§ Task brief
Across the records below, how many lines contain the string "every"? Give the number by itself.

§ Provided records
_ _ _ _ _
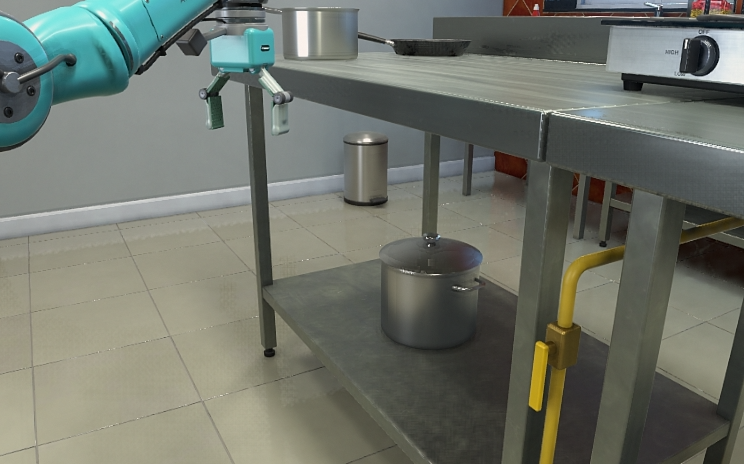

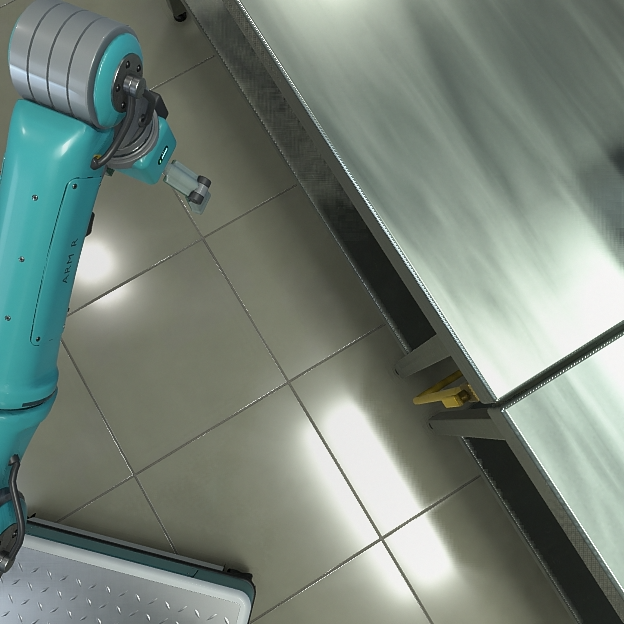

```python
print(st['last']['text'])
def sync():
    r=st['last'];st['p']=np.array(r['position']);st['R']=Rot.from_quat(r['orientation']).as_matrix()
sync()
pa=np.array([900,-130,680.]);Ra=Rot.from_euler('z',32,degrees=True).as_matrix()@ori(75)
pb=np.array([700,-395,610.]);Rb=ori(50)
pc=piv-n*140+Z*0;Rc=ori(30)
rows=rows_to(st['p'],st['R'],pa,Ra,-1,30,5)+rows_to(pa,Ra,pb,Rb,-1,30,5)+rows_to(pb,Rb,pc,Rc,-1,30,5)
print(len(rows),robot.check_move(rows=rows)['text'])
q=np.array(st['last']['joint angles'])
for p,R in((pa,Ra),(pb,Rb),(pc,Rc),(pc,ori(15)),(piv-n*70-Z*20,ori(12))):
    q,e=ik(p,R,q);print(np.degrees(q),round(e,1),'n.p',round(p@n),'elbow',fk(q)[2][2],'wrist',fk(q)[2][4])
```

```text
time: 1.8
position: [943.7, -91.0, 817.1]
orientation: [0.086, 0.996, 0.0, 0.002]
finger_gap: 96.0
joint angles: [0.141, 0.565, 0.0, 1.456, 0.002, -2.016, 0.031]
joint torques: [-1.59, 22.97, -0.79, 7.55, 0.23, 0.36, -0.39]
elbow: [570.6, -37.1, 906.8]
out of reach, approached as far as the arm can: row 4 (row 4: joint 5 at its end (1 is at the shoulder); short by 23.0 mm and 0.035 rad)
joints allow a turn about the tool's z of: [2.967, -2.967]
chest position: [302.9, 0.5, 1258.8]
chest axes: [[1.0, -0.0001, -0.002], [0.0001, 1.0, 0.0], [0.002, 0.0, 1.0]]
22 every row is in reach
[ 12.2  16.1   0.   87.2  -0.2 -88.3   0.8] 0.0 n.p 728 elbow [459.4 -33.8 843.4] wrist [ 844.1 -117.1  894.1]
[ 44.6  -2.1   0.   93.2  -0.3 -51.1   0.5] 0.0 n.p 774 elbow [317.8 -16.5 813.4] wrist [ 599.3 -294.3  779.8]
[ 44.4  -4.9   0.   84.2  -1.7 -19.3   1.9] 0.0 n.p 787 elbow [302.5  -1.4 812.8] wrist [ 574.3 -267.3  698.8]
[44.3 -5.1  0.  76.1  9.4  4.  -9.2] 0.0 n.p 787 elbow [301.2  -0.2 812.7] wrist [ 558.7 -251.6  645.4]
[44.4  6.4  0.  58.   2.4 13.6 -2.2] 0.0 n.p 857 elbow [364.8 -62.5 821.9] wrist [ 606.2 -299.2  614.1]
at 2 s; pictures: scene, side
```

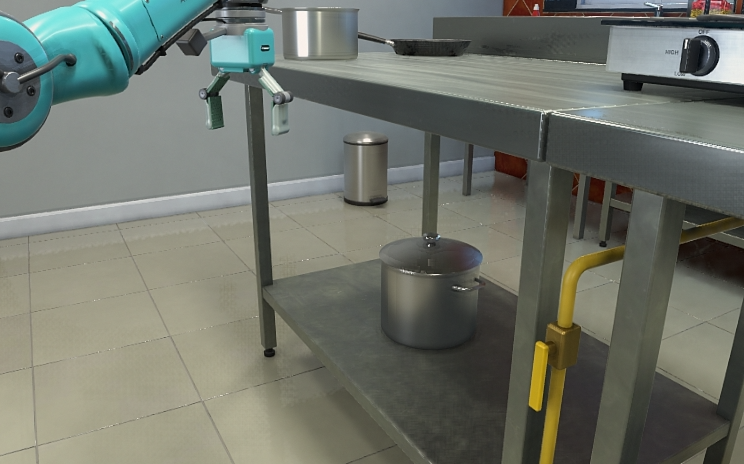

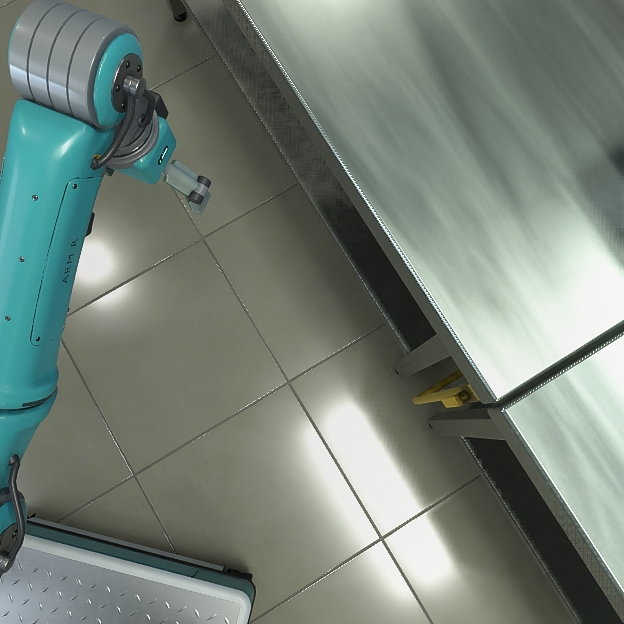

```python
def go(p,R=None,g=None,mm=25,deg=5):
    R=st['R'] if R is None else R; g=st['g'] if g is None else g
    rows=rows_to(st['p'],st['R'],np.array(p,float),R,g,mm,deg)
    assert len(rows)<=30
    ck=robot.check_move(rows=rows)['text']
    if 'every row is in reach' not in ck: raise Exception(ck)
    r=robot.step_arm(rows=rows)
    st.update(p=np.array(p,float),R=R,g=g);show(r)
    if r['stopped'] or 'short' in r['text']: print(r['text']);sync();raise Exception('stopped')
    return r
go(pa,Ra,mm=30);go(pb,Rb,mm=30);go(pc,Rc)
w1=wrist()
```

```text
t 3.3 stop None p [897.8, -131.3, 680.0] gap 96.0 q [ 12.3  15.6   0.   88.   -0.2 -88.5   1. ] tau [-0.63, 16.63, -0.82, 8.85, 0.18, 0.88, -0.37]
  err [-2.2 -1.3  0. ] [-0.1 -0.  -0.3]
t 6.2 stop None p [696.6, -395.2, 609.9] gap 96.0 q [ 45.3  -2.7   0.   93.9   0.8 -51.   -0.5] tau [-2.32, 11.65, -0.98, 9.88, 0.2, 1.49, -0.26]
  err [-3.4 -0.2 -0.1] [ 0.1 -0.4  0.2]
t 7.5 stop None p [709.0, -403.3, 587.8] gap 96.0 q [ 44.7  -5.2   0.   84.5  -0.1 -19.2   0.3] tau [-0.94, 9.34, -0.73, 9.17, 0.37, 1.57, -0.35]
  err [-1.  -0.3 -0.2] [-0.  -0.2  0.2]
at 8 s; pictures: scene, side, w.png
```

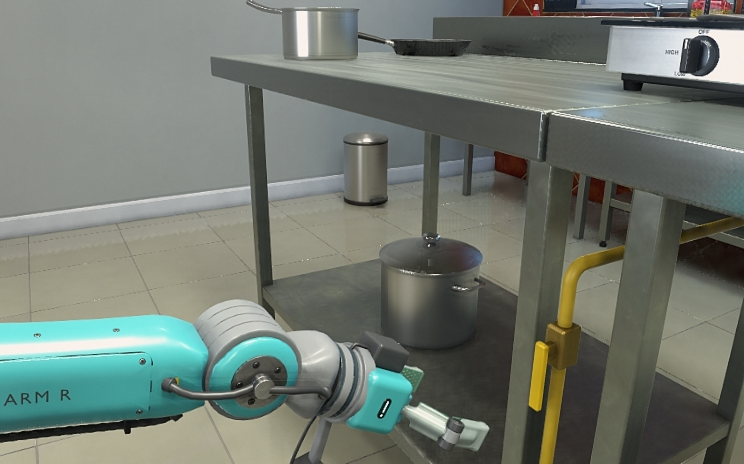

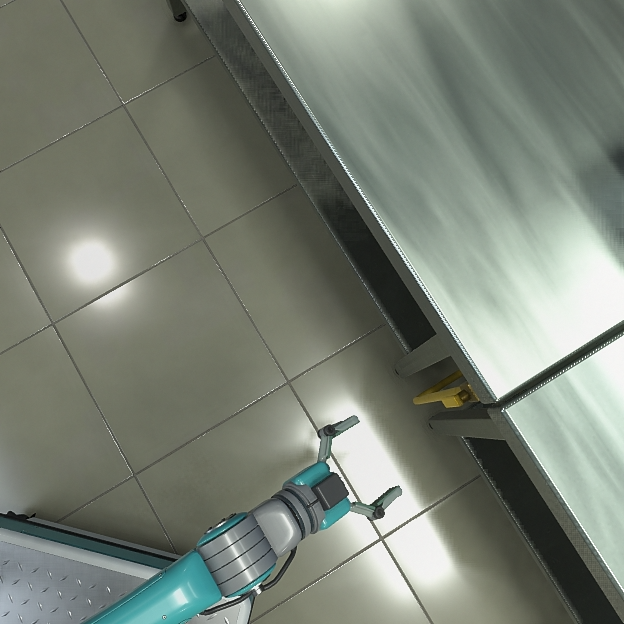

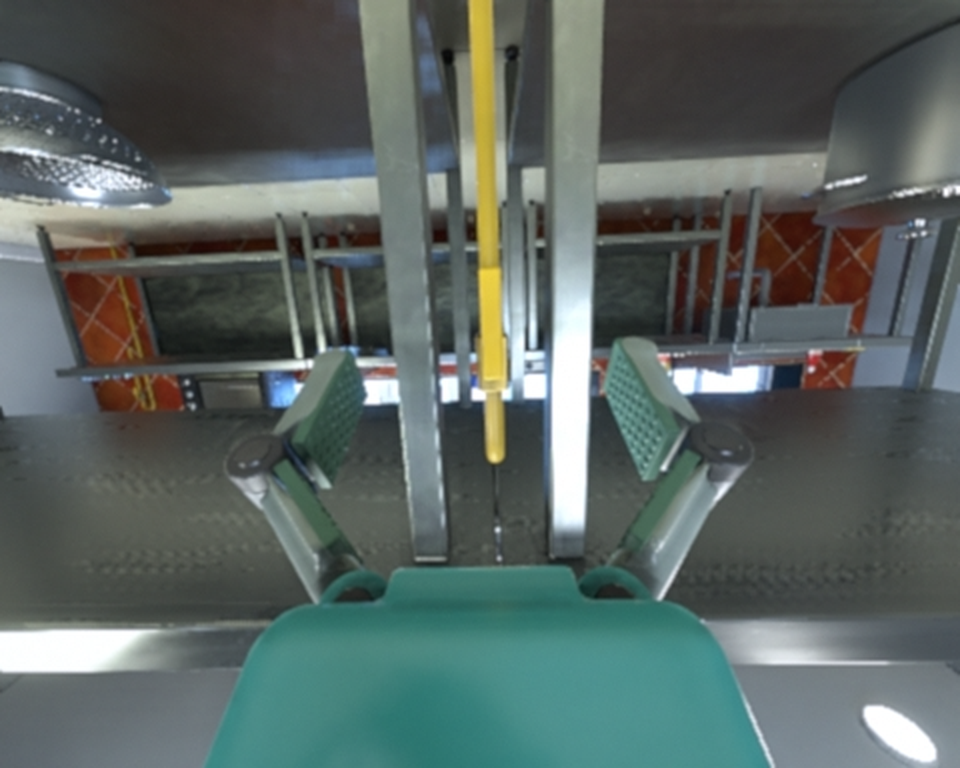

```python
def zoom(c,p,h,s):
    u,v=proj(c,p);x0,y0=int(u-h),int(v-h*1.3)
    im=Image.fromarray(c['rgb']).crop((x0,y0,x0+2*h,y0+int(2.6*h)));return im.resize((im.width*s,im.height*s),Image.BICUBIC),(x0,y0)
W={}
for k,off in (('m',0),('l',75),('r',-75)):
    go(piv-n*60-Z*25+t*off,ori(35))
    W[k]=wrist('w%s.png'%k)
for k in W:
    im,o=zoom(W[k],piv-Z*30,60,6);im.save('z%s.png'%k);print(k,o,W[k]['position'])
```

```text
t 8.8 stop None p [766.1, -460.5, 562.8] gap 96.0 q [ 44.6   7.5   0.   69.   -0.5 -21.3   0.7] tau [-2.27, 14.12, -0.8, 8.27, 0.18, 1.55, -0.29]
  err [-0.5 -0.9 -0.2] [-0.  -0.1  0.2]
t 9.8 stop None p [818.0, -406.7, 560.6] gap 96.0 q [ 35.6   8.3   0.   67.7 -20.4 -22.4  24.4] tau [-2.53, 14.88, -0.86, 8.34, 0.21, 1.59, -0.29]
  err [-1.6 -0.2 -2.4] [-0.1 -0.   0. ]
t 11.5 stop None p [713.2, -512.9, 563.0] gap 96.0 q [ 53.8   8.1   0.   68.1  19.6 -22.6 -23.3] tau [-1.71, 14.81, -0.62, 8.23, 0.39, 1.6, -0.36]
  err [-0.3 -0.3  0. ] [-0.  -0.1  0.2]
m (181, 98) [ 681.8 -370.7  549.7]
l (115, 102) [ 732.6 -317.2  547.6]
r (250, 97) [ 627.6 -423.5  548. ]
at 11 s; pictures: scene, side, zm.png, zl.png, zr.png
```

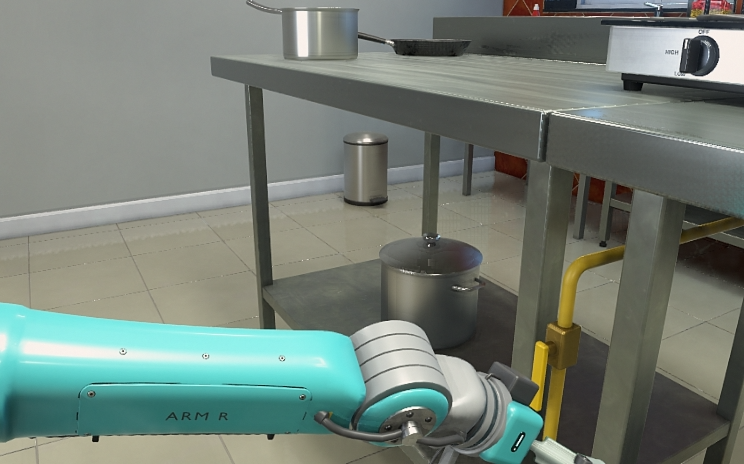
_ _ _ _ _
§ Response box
2